L’OLIO COME ALIMENTO
Nella alimentazione il tema “olio” si impernia sul regimen sanitatis e sulla conseguente armonia tra natura umana e vegetale. Eredità greco-araba trasmessa dalla Scuola Medica Salernitana sin dal X secolo, tale armonia evidenzia la funzione terapeutica della dietetica.
Con il trascorrere del tempo, le migliorate condizioni di vita e le testimonianze dovute a confronti sollecitano studi e ricerche: il fervore scientifico rinascimentale favorisce il nascere di Orti botanici e l’insegnamento dei semplici nelle Università. Il diffondersi della stampa facilita a sua volta la divulgazione di trattati d’agricoltura che evidenziano le proprietà dell’olio in corrispondenza alla dietetica e al progredire della medicina. L’olio è sempre più presente nel quotidiano come nei piatti di scenografici banchetti, né vanno dimenticate le innumerevoli vigilie e le relative insalate, nate nelle cucine delle grandi Curie, ulteriore apporto della Chiesa all’olivicoltura (dalle pratiche di culto alle lampade votive). Testimoniano tanto fervore di studio opere basilari, da Castore Durante a Pietro Andrea Mattioli, Ugo Benzi e molti altri. Il dotto pannello a parete è opera dello storico dell’alimentazione Massimo Montanari e ricorda come in età moderna l’olio esca progressivamente “dalla logica quaresimale” per il prevalere di nuovi modelli gastronomici, mentre al nord delle Alpi dal XV secolo prevale il burro.
Introduce all’ambiente “cucina” una Saliera della regina (Ariano Irpino, XVIII secolo) con accanto il mortaio in pietra per la frantumazione dei grossi grani di sale in commercio. Seguono attrezzi, ceramiche e un folto richiamo di antico vasellame in rame relativo a piatti dove l’olio regna.
L’OLIO COME MEDICAMENTO
Le proprietà organolettiche dell’olio spiegano l’antica funzione di medicamento e lenitivo nella medicina accademica e di rimedio onnivalente in quella magico religiosa.
L’olivo e l’olio sono presenti nella Medicina Ippocratica, permangono in quella Galenica destinata, attraversando millenni, a sopravvivere sino a tempi recenti.
Tra le numerose opere mediche che richiamano Ippocrate, è esposta l’edizione in folio dell’Opera de medicamentorum del damasceno Mesue (Yuhanna Ibn Masawayh, IX secolo), presso Giunti, 1589, attestante il permanere dell’olio inteso come prevenzione e cura dopo oltre 500 anni dall’apporto islamico al regime alimentare occidentale.
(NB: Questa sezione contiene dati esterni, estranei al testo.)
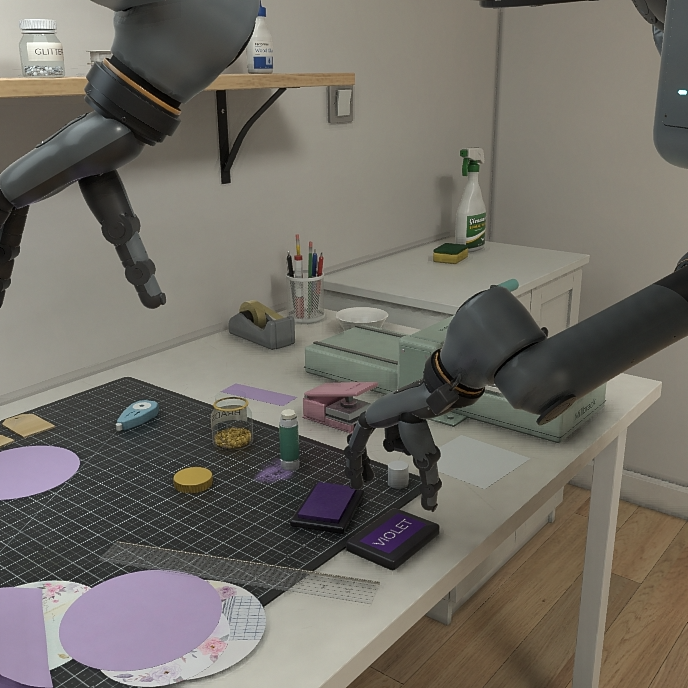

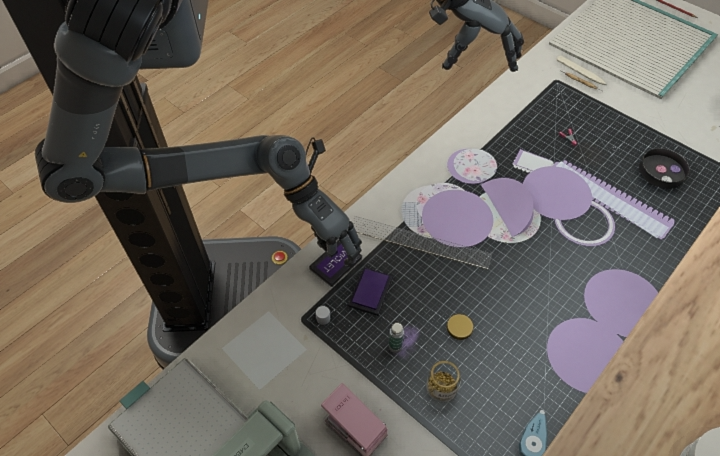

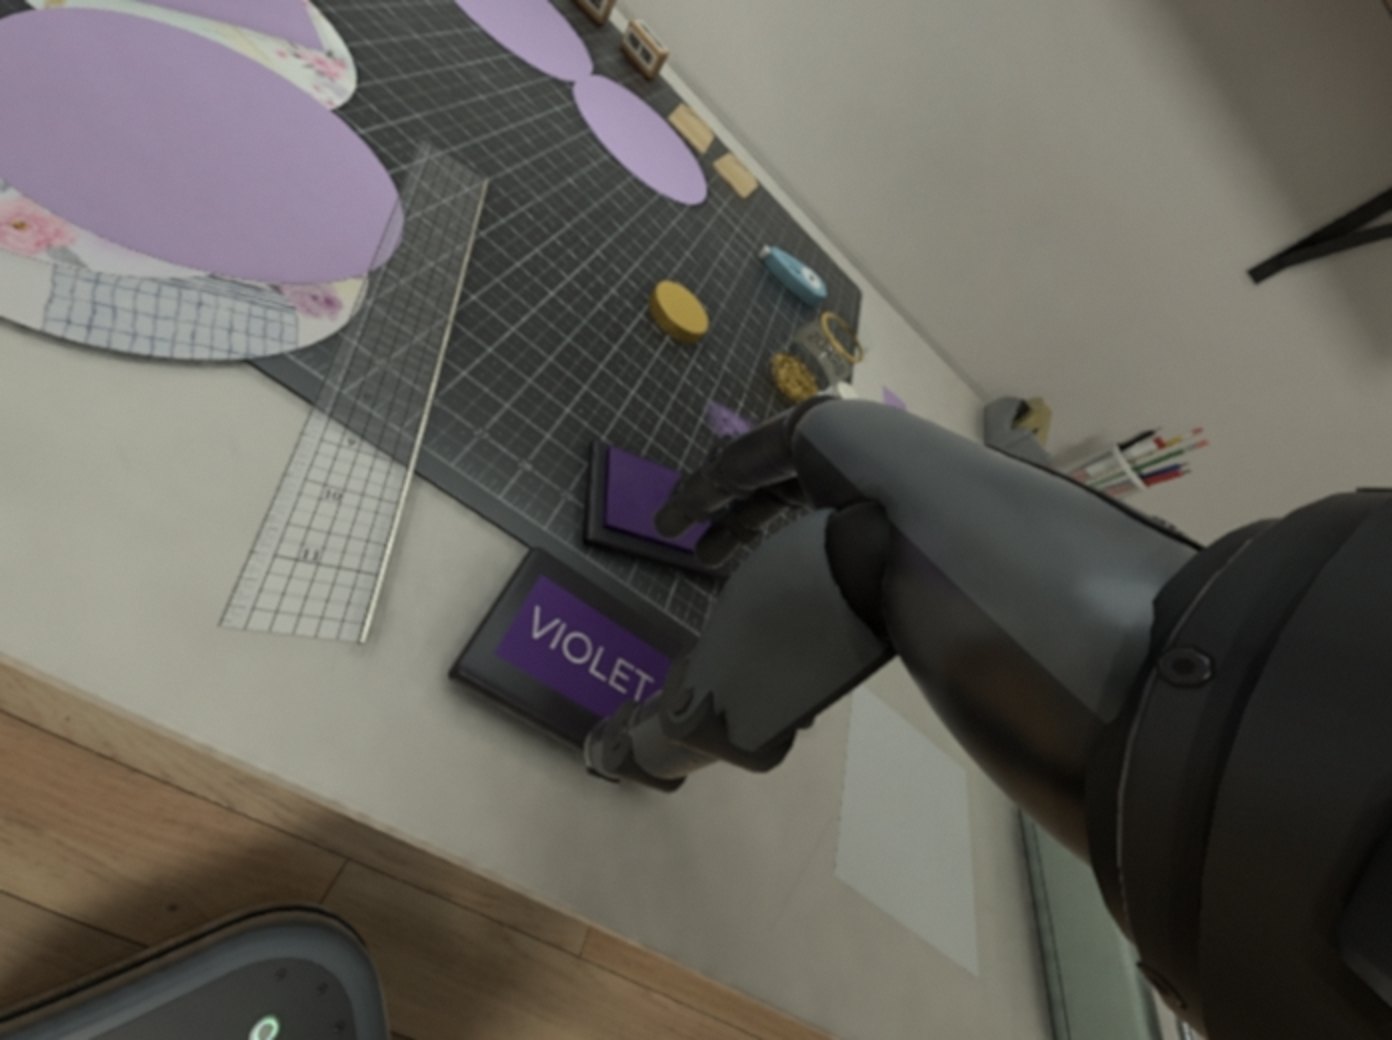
Accanto, a sottolineare l’età, è una farmacia da viaggio medicea con accluso ricettario su carta sovrastato dall’arme della famiglia. Estesa alla prevenzione delle malattie, la dietetica permane regimen così come profilatasi dal IX secolo con gli insegnamenti della Scuola Medica Salernitana di tradizione greco-araba.
L’OLIO NEL MITO
Atena è figlia di Giove e Metis che lui divora perché ne teme l’infida intelligenza; salva la nascitura nascondendola nel proprio corpo. La dea nasce, armata, dalla sua testa, vince la gara con Poseidon per il possesso dell’Attica facendo con la lancia scaturire l’olivo. Sarà la dea benefica cui risalgono aratro, timone, morso di cavallo, arti femminili. I primi due sono qui ricordati con modellini, il terzo con morso di cavallo etrusco (VIII-VII sec. a.C.), presentato a fianco del bozzetto di tre cavalli, creato da Duilio Cambellotti per l’“Ippolito” dato al teatro greco di Siracusa negli anni Trenta.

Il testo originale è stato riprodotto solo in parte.